As of May 10, 2022, our order backlog was approximately $33.1 million.

 

Business Updates

 

Due to the growth in orders for our energy storage solutions and accessories, coupled with supply chain disruptions due to COVID-19 delaying our ability to fulfill such orders, we have experienced an increase in our backlog of open orders.

 

Supply Chain Issues and Higher Procurement Costs

 

Due to COVID-19 pandemic, supply chain disruptions continue, notably with delivery delays at the ports of Los Angeles and Long Beach. In addition, the price of steel and certain other electrical components used in our products have seen dramatic increases, along with shipping costs. It is impossible to predict how long the current disruptions to the cost and availability of raw materials and component parts will last. We implemented a price increase on certain new product orders in October 2021 to offset rising global costs of raw materials and component parts. A second price increase was implemented in April 2022. In addition, we increased our inventory of raw materials and component parts to $20.9 million as of March 31, 2022 to mitigate supply chain disruptions and support timely deliveries. However, there can be no assurance that such increases or any future increases will be sufficient to offset continued rising costs.

 

19

 

 

To address some of the negative consequences to our business, we have implemented a number of new strategic initiatives:

 

Strategic  Initiatives.

 

Expand our base of suppliers to better manage supply chain disruptions and associated risks;
Introduce new product designs to lower costs, simplify the bill of materials, and improved serviceability;
Improve our manufacturing capacity and production processes (including implementing lean manufacturing) to increase throughput, reduce the time to fulfill our order backlog and improve gross margins;
Seek more competitive carriers to reduce shipping costs;
Utilize lower cost steel suppliers that meet required specifications;
Transition product lines to a new cell technology including revised UL Listing and OEM approvals in efforts to lower costs of production, improve supplier reliability, and higher energy capabilities of our solutions;
Expand our customer base, particularly among Fortune 100 & 500 companies;
Deploy our Sky BMS telematics technology to many users.

 

There can be no assurance that our initiatives and efforts to mitigate the supply chain issues and rising costs will be successful.

 

New Product Update

 

During the quarter ended March 31, 2022, we introduced new product designs to respond to customer requests. Some of the improvements included higher capacities for extra-long and demanding shifts, easier servicing, lower total cost of ownership, and other features to solve a variety of existing performance challenges of customer operations. We continue to introduce new product designs for margin enhancement, part commonality and improved serviceability.

 

At the MODEX material handling trade show in March 2022, we have introduced three (3) new products as follow:

 

L36 lithium-ion battery pack, a 36-volt option for 3-wheel forklifts;
C48 lithium-ion battery pack for Automated Guided Vehicles (AGV) and Autonomous Mobile Robots (AMR); and
S24 lithium-ion battery pack providing twice the capacity (210Ah) for Walkie Pallet Jacks for heavy duty

 

Recent Corporate Development

 

Subordinate Line of Credit

 

On May 11, 2022, the Company entered into a Credit Facility Agreement (the “Credit Facility”) with Cleveland Capital, L.P., a Delaware limited partnership (“Cleveland”), Herndon Plant Oakley, Ltd., (“HPO”), and other lenders (together with Cleveland and HPO, the “Lenders”).

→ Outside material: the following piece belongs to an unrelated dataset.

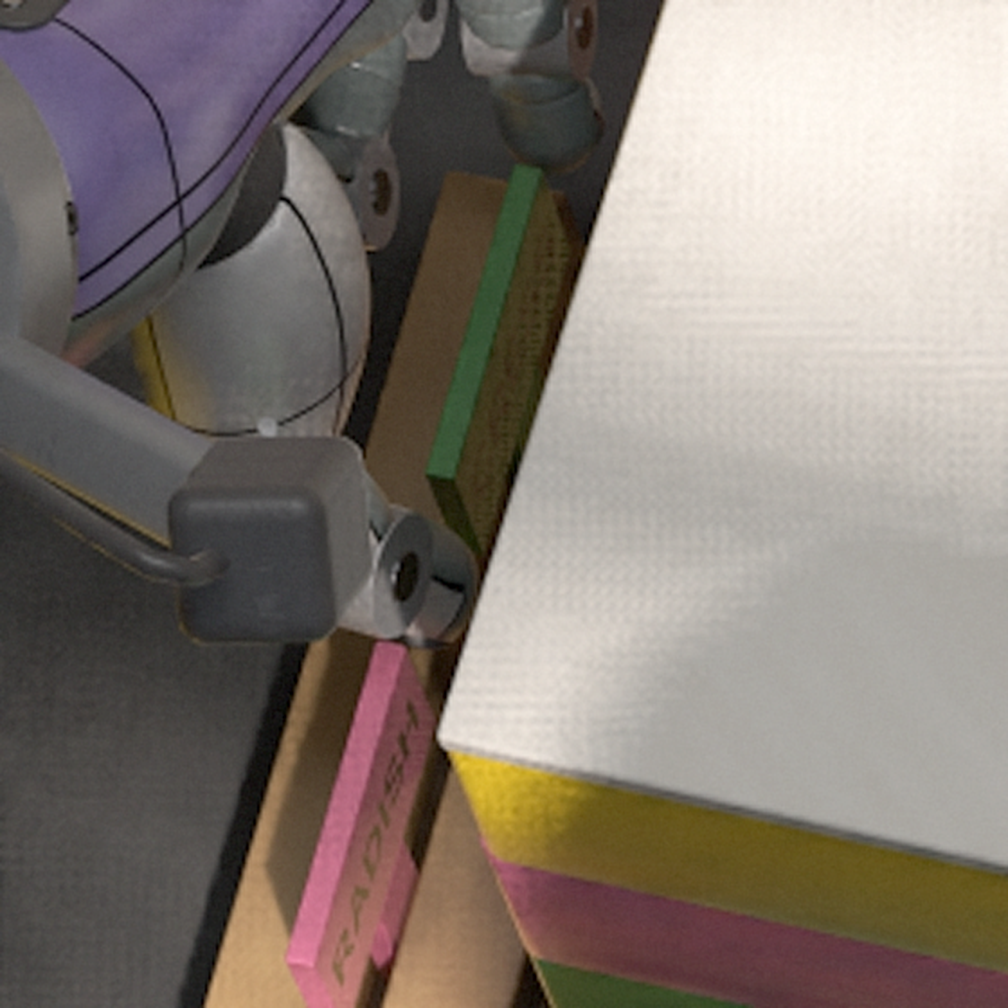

The Credit Facility provides the Company with a short-term line of credit (the “LOC”) not less than $3,000,000 and not more than $5,000,000, the proceeds of which shall be used by the Company for working capital purposes. In connection with the LOC, the Company issued separate subordinated unsecured promissory notes in favor of each respective Lender (each promissory note, a “Note”) for each Lender’s commitment amount (each such commitment amount, a “Commitment Amount”). As of May 12, 2022, the Lenders committed an aggregate of $4,000,000.

 

Pursuant to the terms of the Credit Facility, each Lender severally agrees to make loans (each such loan, an “Advance”) up to such Lender’s Commitment Amount to the Company from time to time, until the December 31, 2022 (the “Due Date”). The Company may, from time to time, prior to the Due Date, draw down, repay, and re-borrow on the Note, by giving notice to the Lenders of the amount to be requested to be drawn down.

 

Each Note bears an interest rate of 15.0% per annum on each Advance from and after the date of disbursement of such Advance and shall be payable on (i) the Due Date in cash or shares of common stock of the Company (the “Common Stock”) at the sole election of the Company, unless extended pursuant to the Note, or (ii) on occurrence of an event of Default (as defined in the Note). The Due Date may be extended (i) at the sole election of the Company for one (1) additional year period from the Due Date upon the payment of a commitment fee equal to two percent (2%) of the Commitment Amount to the Lender within thirty (30) days prior to the original Due Date, or (ii) by the Lender in writing. In addition, each Lender signed a certain Subordination Agreement by and between the Lenders and Silicon Valley Bank, a California corporation (“SVB”), dated as of May 11, 2022 (the “Subordination Agreement”) for the purposes of subordinating the right to payment under the Note to SVB’s indebtedness by the Company and its wholly-owned subsidiary, Flux Power, Inc., now outstanding or hereinafter incurred.

 

The Credit Facility includes customary representations, warranties and covenants by the Company and the Lenders. The Company has also agreed to pay the legal fees of Cleveland’s counsel in the amount up to $10,000. In addition, each Note also provides that, upon the occurrence of a Default, at the option of the Lender, the entire outstanding principal balance, all accrued but unpaid interest and/or Late Charges (as defined in the Note) at once shall become due and payable upon written notice to the Company by the Lender.

 

In connection with entry into the Credit Facility, the Company agreed to pay each Lender a one-time committee fee in cash equal to 3.5% of such Lender’s Commitment Amount. In addition, in consideration of the Lenders’ commitment to provide the Advances to the Company, the Company agreed to issue each Lender warrants to purchase the number of shares of common stock equal to the product of (i) 160,000 shares of common stock multiplied by (ii) the ratio represented by each Lender’s Commitment Amount divided by the $5,000,000 (the “Warrants”).

 

Subject to certain ownership limitations, the Warrants will be exercisable immediately from the date of issuance, will expire on the five (5) year anniversary of the date of issuance and will have an exercise price of $2.53 per share. The exercise price of the Warrants is subject to certain adjustments, including stock dividends, stock splits, combinations and reclassifications of the Company’s Common Stock. In the event of a Triggering Event, as described in the Warrant Certificate, each of the holders of the Warrants shall be entitled to exercise its Warrant and receive the same amount and kind of securities, cash or property as such holder would have been entitled to receive upon the occurrence of such Triggering Event if such holder had exercised the rights represented by the Warrant Certificate immediately prior to the Triggering Event. Additionally, upon the holder’s request, the continuing or surviving corporation as a result of such Triggering Event shall issue to such holder a new warrant of like tenor evidencing the right to purchase the adjusted amount of securities, cash or property and the adjusted warrant price.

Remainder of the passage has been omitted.